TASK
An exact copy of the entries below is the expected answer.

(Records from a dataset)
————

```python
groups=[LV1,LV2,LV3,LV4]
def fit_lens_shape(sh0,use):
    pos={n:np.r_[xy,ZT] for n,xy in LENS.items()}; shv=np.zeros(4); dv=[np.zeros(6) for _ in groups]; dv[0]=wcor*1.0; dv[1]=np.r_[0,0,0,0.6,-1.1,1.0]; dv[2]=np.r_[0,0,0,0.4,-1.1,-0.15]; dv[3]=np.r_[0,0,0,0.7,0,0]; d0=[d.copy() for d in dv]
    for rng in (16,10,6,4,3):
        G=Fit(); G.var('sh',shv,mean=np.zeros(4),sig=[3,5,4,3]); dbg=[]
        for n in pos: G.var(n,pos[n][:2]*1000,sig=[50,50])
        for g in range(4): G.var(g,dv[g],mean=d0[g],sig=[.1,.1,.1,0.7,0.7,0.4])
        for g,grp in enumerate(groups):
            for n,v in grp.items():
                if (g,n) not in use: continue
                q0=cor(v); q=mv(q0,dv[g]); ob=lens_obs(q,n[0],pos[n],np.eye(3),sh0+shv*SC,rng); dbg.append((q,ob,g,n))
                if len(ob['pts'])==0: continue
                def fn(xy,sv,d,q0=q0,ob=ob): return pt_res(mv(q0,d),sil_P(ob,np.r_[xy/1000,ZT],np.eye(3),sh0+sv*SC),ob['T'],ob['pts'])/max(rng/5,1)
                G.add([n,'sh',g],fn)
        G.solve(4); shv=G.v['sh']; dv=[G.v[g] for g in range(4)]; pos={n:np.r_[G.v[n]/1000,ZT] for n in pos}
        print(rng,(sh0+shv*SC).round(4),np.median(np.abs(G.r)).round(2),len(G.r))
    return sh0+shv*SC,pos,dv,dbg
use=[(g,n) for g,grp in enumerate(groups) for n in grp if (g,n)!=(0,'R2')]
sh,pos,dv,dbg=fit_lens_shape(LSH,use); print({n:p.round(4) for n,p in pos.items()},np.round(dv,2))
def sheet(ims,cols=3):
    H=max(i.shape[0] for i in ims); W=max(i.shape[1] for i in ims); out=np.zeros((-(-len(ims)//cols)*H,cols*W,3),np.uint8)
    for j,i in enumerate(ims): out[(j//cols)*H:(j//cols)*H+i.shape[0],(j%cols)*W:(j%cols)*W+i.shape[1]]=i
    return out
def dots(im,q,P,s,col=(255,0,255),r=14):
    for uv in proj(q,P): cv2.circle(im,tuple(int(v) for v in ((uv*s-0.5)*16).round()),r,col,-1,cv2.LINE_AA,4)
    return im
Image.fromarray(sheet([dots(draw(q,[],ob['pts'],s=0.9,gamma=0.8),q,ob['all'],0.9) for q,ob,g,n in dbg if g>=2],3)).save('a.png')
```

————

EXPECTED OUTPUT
```python
groups=[LV1,LV2,LV3,LV4]
def fit_lens_shape(sh0,use):
    pos={n:np.r_[xy,ZT] for n,xy in LENS.items()}; shv=np.zeros(4); dv=[np.zeros(6) for _ in groups]; dv[0]=wcor*1.0; dv[1]=np.r_[0,0,0,0.6,-1.1,1.0]; dv[2]=np.r_[0,0,0,0.4,-1.1,-0.15]; dv[3]=np.r_[0,0,0,0.7,0,0]; d0=[d.copy() for d in dv]
    for rng in (16,10,6,4,3):
        G=Fit(); G.var('sh',shv,mean=np.zeros(4),sig=[3,5,4,3]); dbg=[]
        for n in pos: G.var(n,pos[n][:2]*1000,sig=[50,50])
        for g in range(4): G.var(g,dv[g],mean=d0[g],sig=[.1,.1,.1,0.7,0.7,0.4])
        for g,grp in enumerate(groups):
            for n,v in grp.items():
                if (g,n) not in use: continue
                q0=cor(v); q=mv(q0,dv[g]); ob=lens_obs(q,n[0],pos[n],np.eye(3),sh0+shv*SC,rng); dbg.append((q,ob,g,n))
                if len(ob['pts'])==0: continue
                def fn(xy,sv,d,q0=q0,ob=ob): return pt_res(mv(q0,d),sil_P(ob,np.r_[xy/1000,ZT],np.eye(3),sh0+sv*SC),ob['T'],ob['pts'])/max(rng/5,1)
                G.add([n,'sh',g],fn)
        G.solve(4); shv=G.v['sh']; dv=[G.v[g] for g in range(4)]; pos={n:np.r_[G.v[n]/1000,ZT] for n in pos}
        print(rng,(sh0+shv*SC).round(4),np.median(np.abs(G.r)).round(2),len(G.r))
    return sh0+shv*SC,pos,dv,dbg
use=[(g,n) for g,grp in enumerate(groups) for n in grp if (g,n)!=(0,'R2')]
sh,pos,dv,dbg=fit_lens_shape(LSH,use); print({n:p.round(4) for n,p in pos.items()},np.round(dv,2))
def sheet(ims,cols=3):
    H=max(i.shape[0] for i in ims); W=max(i.shape[1] for i in ims); out=np.zeros((-(-len(ims)//cols)*H,cols*W,3),np.uint8)
    for j,i in enumerate(ims): out[(j//cols)*H:(j//cols)*H+i.shape[0],(j%cols)*W:(j%cols)*W+i.shape[1]]=i
    return out
def dots(im,q,P,s,col=(255,0,255),r=14):
    for uv in proj(q,P): cv2.circle(im,tuple(int(v) for v in ((uv*s-0.5)*16).round()),r,col,-1,cv2.LINE_AA,4)
    return im
Image.fromarray(sheet([dots(draw(q,[],ob['pts'],s=0.9,gamma=0.8),q,ob['all'],0.9) for q,ob,g,n in dbg if g>=2],3)).save('a.png')
```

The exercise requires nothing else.